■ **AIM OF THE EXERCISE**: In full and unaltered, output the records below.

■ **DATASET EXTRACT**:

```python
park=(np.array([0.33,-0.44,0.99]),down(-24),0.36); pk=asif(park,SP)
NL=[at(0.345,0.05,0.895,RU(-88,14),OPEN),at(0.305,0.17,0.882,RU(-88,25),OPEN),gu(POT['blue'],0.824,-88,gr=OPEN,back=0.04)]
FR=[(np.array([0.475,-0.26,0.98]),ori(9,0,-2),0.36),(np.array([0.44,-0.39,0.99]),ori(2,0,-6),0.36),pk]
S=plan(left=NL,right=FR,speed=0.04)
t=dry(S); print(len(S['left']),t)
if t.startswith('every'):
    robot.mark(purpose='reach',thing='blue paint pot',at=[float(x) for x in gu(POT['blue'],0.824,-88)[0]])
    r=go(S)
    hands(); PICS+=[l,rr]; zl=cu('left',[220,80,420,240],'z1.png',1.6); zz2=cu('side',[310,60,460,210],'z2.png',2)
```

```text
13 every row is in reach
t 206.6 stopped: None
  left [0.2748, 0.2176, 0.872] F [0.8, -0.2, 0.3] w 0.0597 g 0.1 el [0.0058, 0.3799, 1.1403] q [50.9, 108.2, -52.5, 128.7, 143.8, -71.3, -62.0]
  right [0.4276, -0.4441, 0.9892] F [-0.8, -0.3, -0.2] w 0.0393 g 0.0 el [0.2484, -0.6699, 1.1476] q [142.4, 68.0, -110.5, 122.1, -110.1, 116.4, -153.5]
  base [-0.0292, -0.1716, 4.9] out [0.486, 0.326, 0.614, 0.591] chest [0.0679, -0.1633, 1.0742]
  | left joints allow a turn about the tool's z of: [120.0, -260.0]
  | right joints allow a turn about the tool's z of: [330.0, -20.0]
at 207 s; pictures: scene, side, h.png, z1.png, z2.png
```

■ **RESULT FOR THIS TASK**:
```python
park=(np.array([0.33,-0.44,0.99]),down(-24),0.36); pk=asif(park,SP)
NL=[at(0.345,0.05,0.895,RU(-88,14),OPEN),at(0.305,0.17,0.882,RU(-88,25),OPEN),gu(POT['blue'],0.824,-88,gr=OPEN,back=0.04)]
FR=[(np.array([0.475,-0.26,0.98]),ori(9,0,-2),0.36),(np.array([0.44,-0.39,0.99]),ori(2,0,-6),0.36),pk]
S=plan(left=NL,right=FR,speed=0.04)
t=dry(S); print(len(S['left']),t)
if t.startswith('every'):
    robot.mark(purpose='reach',thing='blue paint pot',at=[float(x) for x in gu(POT['blue'],0.824,-88)[0]])
    r=go(S)
    hands(); PICS+=[l,rr]; zl=cu('left',[220,80,420,240],'z1.png',1.6); zz2=cu('side',[310,60,460,210],'z2.png',2)
```

```text
13 every row is in reach
t 206.6 stopped: None
  left [0.2748, 0.2176, 0.872] F [0.8, -0.2, 0.3] w 0.0597 g 0.1 el [0.0058, 0.3799, 1.1403] q [50.9, 108.2, -52.5, 128.7, 143.8, -71.3, -62.0]
  right [0.4276, -0.4441, 0.9892] F [-0.8, -0.3, -0.2] w 0.0393 g 0.0 el [0.2484, -0.6699, 1.1476] q [142.4, 68.0, -110.5, 122.1, -110.1, 116.4, -153.5]
  base [-0.0292, -0.1716, 4.9] out [0.486, 0.326, 0.614, 0.591] chest [0.0679, -0.1633, 1.0742]
  | left joints allow a turn about the tool's z of: [120.0, -260.0]
  | right joints allow a turn about the tool's z of: [330.0, -20.0]
at 207 s; pictures: scene, side, h.png, z1.png, z2.png
```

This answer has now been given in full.